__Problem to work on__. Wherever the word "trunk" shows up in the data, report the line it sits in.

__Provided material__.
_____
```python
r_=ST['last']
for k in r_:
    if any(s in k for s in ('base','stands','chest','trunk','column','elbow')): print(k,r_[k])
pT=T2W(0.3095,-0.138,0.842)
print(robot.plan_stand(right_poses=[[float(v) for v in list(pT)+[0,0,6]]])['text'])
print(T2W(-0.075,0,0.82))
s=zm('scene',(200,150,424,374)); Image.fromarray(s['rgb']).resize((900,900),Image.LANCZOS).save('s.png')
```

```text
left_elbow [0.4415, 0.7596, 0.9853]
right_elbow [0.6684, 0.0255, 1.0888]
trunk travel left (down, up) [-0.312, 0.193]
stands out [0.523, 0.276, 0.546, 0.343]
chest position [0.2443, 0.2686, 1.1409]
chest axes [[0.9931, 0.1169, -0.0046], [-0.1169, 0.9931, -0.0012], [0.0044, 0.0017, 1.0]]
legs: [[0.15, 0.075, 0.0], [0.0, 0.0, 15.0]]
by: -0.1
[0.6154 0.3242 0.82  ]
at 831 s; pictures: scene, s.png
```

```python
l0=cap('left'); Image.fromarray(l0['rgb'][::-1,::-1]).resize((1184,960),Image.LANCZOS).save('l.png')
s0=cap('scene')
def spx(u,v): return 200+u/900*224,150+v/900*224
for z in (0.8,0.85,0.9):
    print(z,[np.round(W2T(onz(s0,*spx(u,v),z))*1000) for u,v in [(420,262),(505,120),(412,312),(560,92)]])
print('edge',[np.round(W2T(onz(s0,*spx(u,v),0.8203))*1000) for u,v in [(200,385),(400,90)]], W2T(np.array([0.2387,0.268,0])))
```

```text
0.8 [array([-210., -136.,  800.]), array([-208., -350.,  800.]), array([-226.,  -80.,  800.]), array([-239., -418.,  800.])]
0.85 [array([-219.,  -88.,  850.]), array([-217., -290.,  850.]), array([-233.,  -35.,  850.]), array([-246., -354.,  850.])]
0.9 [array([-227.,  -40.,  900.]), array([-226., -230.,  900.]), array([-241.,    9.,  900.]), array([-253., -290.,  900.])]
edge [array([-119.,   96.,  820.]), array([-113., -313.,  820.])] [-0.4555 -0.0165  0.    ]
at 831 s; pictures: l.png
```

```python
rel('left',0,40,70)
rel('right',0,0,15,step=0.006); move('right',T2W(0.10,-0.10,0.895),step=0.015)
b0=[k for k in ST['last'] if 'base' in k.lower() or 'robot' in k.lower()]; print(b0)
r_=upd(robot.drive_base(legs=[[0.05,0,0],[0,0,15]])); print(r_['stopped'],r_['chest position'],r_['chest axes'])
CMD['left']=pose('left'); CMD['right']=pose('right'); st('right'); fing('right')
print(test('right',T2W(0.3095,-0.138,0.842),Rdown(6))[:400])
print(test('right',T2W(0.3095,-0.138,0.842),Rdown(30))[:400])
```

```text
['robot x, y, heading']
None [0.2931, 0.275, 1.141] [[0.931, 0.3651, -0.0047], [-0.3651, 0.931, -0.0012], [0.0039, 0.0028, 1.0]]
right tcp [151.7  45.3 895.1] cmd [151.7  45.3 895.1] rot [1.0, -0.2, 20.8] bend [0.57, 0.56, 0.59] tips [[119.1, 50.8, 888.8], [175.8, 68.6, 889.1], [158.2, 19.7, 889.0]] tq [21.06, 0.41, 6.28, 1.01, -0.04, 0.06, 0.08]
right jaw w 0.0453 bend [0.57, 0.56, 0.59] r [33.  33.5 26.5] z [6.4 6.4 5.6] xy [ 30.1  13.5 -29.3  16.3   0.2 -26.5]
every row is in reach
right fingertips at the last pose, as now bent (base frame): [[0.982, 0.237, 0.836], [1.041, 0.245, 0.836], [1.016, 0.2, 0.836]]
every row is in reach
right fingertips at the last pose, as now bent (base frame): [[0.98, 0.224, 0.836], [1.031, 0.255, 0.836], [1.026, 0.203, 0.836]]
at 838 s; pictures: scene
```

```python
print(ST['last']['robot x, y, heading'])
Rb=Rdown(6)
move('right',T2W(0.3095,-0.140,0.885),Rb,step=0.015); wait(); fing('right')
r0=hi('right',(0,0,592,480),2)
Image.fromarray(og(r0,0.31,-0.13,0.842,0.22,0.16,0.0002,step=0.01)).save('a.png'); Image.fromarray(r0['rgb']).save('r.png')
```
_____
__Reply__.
    if any(s in k for s in ('base','stands','chest','trunk','column','elbow')): print(k,r_[k])
trunk travel left (down, up) [-0.312, 0.193]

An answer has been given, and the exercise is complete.